Often in this world, we strive to know how to live - what’s right, what’s good, what’s helpful; what’s meaningful; what moves the world forward on a path that leads to good for all people.   We look to religion and Holy Scriptures to tell us about this world that God created, and what is just and what is our high calling, how to treat others, how to treat creation.  At Christmastime, often our convictions and hopes are rekindled, reborn just as the miracle of God born in flesh restores our faith and makes us remember the kindness and love in God’s invitation to us.  When we’re reminded again of all we hope for, all we so deeply believe, all we long for, we renew our determination, we rejoice in that deep good that we recommit to.     
Yet ….even with our highest and best motivations and remembrances, even with the echo of the angels in our ears, you know, its just downright difficult to stick to our intentions when life begins to pull on our time, our pocketbooks, our attention, our energy.  Even in the busy preparations for Christmas celebrations, we are rushed and preoccupied getting everything ready, packing the car for trips, wrapping just that perfect present, getting the meal on the table all together at the same time.  After Christmas, with the return of schoolwork, doctors appointments, the kids’ ear infections, demands of work, keeping healthy food on the table - these things take our minds away from the wonder of angels and shepherds, the prophetic obedience of Mary and Joseph, the wisdom of those wise men who came to worship and yet were saavy enough to avoid King Herod on the trip home.  Our vision of living a more complete life of faith falls lower nad lower on the radar screens of our minds, and finally scrolls off.
      This birth of God in the baby Jesus calls to us at a deep, spiritual level of wholeness, of promise and fulfillment, of purposes transcending the everyday hectic pace of things, of a peace that wants to pervade and encompass our daily living. It may have been a historic moment, yes, but it speaks to us of an ongoing and continuous awareness of God in our midst, God being born among us day by day...if only our minds grow still and our eyes see.  In this baby Jesus, who grows in wisdom and stature, and in favor with God and with people - in this birth, we see the coming together of Divine and earthly flesh, of spirit and matter; we see the hopes of the past pushing into the present and future.  We yearn for that kind of wholeness in our own living, that our goals and our actual living would match, that our faith and our actions would be consistent.  We long for the various pulls in our heart to be connected; that we would live in touch with all parts of ourselves… isn’t that what we wish we could do?  To not be distracted from our inner values by the insistent calls on our attention from daily activities and demands - or perhaps that we move through those daily demands with an ongoing awareness of the presence of this larger picture, this larger frame of human existence; that this experience of God’s transcendence would underlie all the rest. That we, too would know this wholeness and completeness of inner self with  outer self,  mind with body;  intellect with feelings; faith with the physical, unity with diversity, the resolution of all paradox.
    The promise that is Jesus Christ says this wholeness is possible, says that this vision can be reality.  In Jesus, the Christ, the Messiah, the one anticipated and hoped for, the answer to generations of longing and promise -  all these aspects of life meet together and hold out the promise of a new reality for humanity.  .  
     See, that’s God.  The resolution of the big picture held in this new individual. A culmination of humanity’s hopes for a world living as it was designed. No wonder the angels cried praise & people bowed & offered gifts!
      Tonight we let our hearts remember these highest hopes & be renewed. Tonight as we take bread (matter) and drink (spirit), let us celebrate that unity & wholeness that is in God. Tonight we restore our hopes & intentions for this often crazy world, and join ourselves in this praise. Amen.
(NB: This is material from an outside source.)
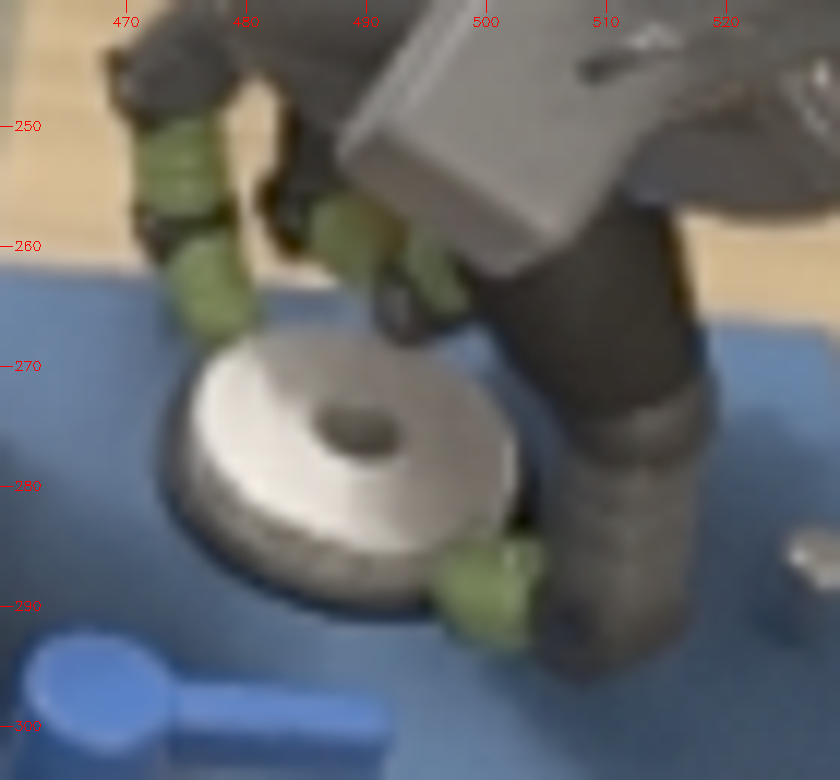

Wednesday, December 11, 2019

Mary's Magnificat Manifesto 12/8/19 (Advent 2A)


Rev. Dr. Rebecca L. Kiser
MARY’S  MAGNIFICAT MANIFESTO
Dec 8, 2019      Advent 2A

            An article has been going the rounds on my clergy groups this week, called “Lies Told About Mary.”  Intriguing title, isn’t it?   It talks about the sweet and pious way Mary is often depicted, with soft hair, a scarf over her head, head bowed submissively, accepting the angel’s announcement about her baby quietly and obediently, or bending over the baby Jesus with her head at that characteristic tilt. (SLIDES)  But I kinda hear something different when I read this passage, Mary’s song when she meets her cousin Elizabeth, both of them perhaps still reeling from encounters with angels and new pregnancies.  I seem to hear a Mary who is full of prophetic vigor, claiming a Godly vision straight from her scriptures, a vision of the world being set right, injustices corrected, the playing field leveled between rich and poor;... and all thanks to God, who is holy and powerful, and who Mary’s voice rises to praise and magnify. 
This song of Mary’s is known as the Magnificat, which is the first word in the Latin translation that people read Scripture in for many centuries.  If we translated it word for word, it would sound like Yoda - Magnify God my soul does! In better English grammar, My soul magnifies the Lord!  When we magnify something, we enlarge it, right?  Like using a magnifying glass in science projects.  Synonyms are words like enhance, boost, maximise, augment, intensify…  we get the idea.  In reference to God, then, we speak highly of God, extol God’s traits, venerate who God is, give God thanks for great deeds, praise, bless, adore - we lift God up and intensify people’s knowledge and love for God. 
Most of the paintings with the word Magnificat in their titles are more just Mary meeting Elizabeth.  Here’s a painting that just has the word “Magnificat” over her head; and here’s a couple where she looks at bit more exuberant.  Ah, here’s one that captures the spirit of the Magnificat as being for the poor of any ethnic group together. 
Here, though, is the Mary that most accords with what I hear in her song (the Ben Wildflower Mary, with fist raised and foot on a snake)!
Yes, she starts out by saying God has looked on her lowliness and she is indeed blessed to have this call.  Then, however, she goes on to repeat the prophecy that has been the standard reversal proclaimed by all prophets before her - a vision of God filling the hungry and lifting up the poor - and throwing the powerful from their thrones and sending the rich empty away. 
This is Mary the prophet of God, not a view of Mary that is very traditional!  Yet Mary fits the role of prophet as its usually described - the prophet receives a call to do something or say a message - check; and immediately feels inadequate or unworthy - check.  The prophet then aligns themselves God, as God will provide- check;  and carries out the task or tells the message - check.  Mary falls in line with the prophets of her heritage, the same way Moses, Jeremiah, Isaiah and others do.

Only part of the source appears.